New Pest SVD Strategy
Many of you may be familiar with SVD-Assist, which is a way of reducing the number of estimated parameters, especially when calibrating a highly parameterized model (e.g. with pilot points). In Groundwater Vistas Advanced version, this is found on the Model/Pest/SVD Assist menu. To use this procedure, just start at the top and work down one menu item at a time. There are two big advantages of using SVD-Assist. The first is that you can often reduce the run time by a factor of 10. This is done by estimating a linear combination of model parameters called a super parameter. The number of super parameters is often only 5 to 10 percent of the total number of parameters. The utility SVDAPREP does all the work - you just need to tell it how many super parameters you want to use. The number of super parameters can be estimated using the utility SUPCALC (also now accessible in Groundwater Vistas on the SVD Assist menu). The other advantage is that the solution to the inverse problem is often more stable using this approach.
The other SVD used by Pest is a series of options in the Pest Control file. In Groundwater Vistas, this is accessed through Model/Pest/Options at the bottom of the dialog. Simply turn on the option that says "Use Singular Value Decomposition". The other key parameter here is the Eigenvalue threshold below the check-box. When using this type of SVD, the computational effort is the same as a normal Pest run. However, after making the model simulations to assemble the Jacobian Matrix, Pest will not try to estimate parameters that are insensitive (as determined by the Eigenvalue Threshold). This also makes the estimation more stable.

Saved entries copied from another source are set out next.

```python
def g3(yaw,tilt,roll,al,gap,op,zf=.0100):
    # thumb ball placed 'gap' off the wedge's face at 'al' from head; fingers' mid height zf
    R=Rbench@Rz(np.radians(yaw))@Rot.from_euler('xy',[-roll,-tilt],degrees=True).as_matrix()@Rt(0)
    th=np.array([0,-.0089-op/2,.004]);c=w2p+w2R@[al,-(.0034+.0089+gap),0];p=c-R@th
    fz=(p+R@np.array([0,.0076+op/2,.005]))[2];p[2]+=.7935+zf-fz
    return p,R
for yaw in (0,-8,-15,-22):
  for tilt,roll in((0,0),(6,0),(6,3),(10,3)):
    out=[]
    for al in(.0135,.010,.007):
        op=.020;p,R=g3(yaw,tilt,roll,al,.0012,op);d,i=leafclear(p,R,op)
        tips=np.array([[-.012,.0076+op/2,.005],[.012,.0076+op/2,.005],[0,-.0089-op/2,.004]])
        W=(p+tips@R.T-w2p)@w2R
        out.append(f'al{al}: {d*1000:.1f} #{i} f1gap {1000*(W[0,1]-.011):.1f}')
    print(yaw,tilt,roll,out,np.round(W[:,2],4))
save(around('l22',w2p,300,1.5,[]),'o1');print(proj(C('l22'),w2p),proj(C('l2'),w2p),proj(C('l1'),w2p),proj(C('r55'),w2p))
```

The new strategy suggested by John is to use both together. That is, you use SVD-Assist as you normally would but also turn on the regular SVD within the Pest Control file. In this way, if there are super parameters that are insensitive, Pest will not try to estimate them. The two SVD techniques together make the estimation even more stable. John suggests using an Eigenvalue Threshold of 1e-6 and estimate a few more super parameters than you might ordinarily try to estimate.